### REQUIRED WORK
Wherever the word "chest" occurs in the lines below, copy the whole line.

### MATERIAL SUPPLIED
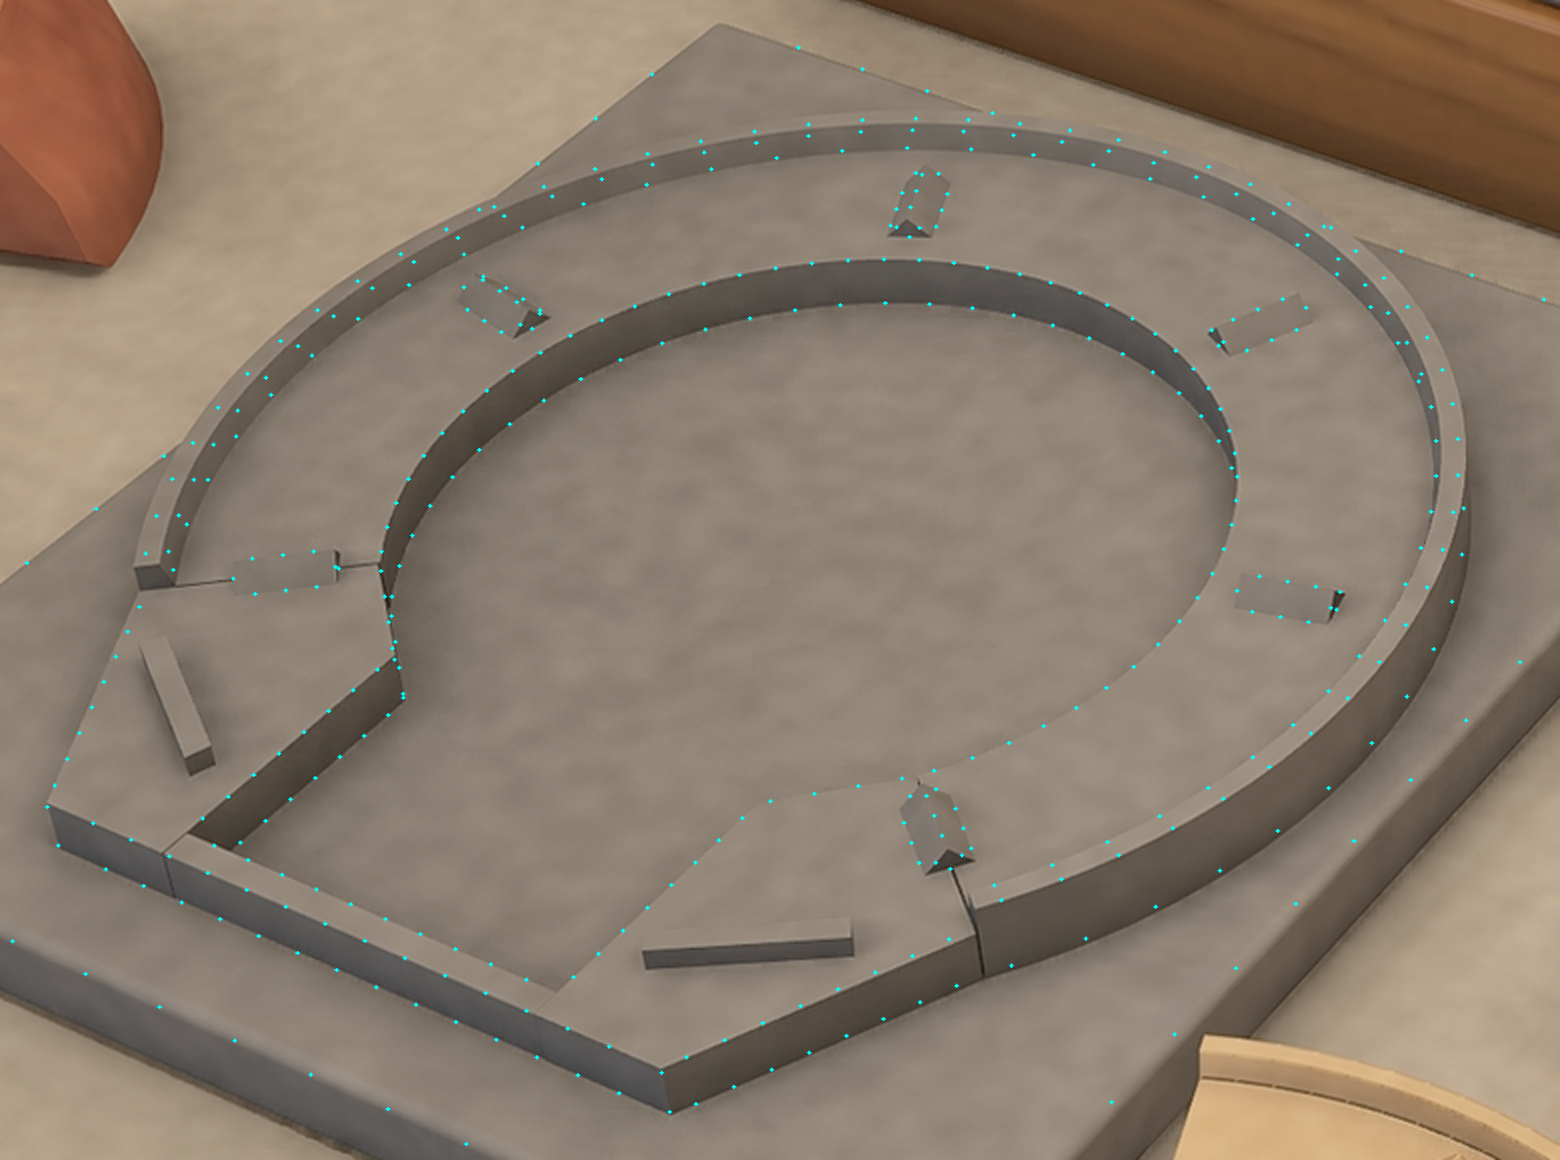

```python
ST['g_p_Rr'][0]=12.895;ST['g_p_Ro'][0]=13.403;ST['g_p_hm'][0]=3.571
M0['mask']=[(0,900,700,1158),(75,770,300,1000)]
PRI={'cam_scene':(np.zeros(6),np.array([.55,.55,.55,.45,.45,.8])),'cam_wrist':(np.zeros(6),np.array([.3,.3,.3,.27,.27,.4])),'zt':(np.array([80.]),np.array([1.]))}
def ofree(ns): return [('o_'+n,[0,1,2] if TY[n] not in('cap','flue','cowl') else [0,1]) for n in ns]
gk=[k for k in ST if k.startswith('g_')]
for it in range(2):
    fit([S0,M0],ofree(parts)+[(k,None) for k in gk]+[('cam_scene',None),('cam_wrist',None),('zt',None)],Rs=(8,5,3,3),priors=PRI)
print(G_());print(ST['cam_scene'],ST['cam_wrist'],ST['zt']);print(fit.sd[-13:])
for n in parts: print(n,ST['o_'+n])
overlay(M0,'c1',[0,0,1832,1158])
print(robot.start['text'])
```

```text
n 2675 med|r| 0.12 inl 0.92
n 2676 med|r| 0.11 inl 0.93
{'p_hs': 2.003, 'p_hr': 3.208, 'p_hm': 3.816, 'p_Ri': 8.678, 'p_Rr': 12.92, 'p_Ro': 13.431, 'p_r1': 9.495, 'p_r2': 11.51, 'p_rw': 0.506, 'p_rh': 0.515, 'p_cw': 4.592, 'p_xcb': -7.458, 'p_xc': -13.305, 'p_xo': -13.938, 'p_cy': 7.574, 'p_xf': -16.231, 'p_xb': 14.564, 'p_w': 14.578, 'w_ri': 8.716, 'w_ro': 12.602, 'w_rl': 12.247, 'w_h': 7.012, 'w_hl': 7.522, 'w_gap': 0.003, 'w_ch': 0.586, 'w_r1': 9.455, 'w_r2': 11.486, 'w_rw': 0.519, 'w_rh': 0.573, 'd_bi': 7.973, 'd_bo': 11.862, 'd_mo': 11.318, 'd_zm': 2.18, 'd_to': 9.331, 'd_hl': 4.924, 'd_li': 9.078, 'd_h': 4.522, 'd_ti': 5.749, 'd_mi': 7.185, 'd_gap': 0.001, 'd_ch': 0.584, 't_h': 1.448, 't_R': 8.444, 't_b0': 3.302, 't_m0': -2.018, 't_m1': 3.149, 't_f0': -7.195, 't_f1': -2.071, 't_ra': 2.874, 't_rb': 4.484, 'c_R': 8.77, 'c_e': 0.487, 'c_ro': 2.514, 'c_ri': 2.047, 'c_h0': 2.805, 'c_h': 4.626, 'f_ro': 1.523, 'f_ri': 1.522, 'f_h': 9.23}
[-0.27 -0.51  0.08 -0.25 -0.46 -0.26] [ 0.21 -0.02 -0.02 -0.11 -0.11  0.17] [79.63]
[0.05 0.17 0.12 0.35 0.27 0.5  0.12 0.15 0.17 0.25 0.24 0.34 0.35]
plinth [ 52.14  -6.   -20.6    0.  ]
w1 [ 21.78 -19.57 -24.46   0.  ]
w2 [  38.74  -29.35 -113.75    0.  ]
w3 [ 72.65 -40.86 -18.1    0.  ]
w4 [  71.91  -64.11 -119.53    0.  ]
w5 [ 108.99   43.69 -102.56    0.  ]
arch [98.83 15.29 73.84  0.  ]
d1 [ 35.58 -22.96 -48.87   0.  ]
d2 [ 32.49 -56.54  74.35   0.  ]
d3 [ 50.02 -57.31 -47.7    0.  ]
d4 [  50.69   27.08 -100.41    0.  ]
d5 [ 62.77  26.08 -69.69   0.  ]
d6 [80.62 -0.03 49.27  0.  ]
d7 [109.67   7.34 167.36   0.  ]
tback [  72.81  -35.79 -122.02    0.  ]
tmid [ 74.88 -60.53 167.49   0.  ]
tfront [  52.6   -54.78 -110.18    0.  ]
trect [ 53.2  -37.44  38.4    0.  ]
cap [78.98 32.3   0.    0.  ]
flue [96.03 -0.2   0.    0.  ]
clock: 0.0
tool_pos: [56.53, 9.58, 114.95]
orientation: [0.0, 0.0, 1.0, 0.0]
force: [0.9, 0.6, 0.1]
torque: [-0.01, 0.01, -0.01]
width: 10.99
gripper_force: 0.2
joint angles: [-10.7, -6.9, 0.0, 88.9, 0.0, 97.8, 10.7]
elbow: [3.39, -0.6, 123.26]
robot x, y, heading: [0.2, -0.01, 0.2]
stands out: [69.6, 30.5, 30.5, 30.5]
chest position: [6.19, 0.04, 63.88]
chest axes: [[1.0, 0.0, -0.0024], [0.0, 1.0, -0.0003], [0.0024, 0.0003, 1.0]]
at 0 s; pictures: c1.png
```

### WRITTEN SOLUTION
chest position: [6.19, 0.04, 63.88]
chest axes: [[1.0, 0.0, -0.0024], [0.0, 1.0, -0.0003], [0.0024, 0.0003, 1.0]]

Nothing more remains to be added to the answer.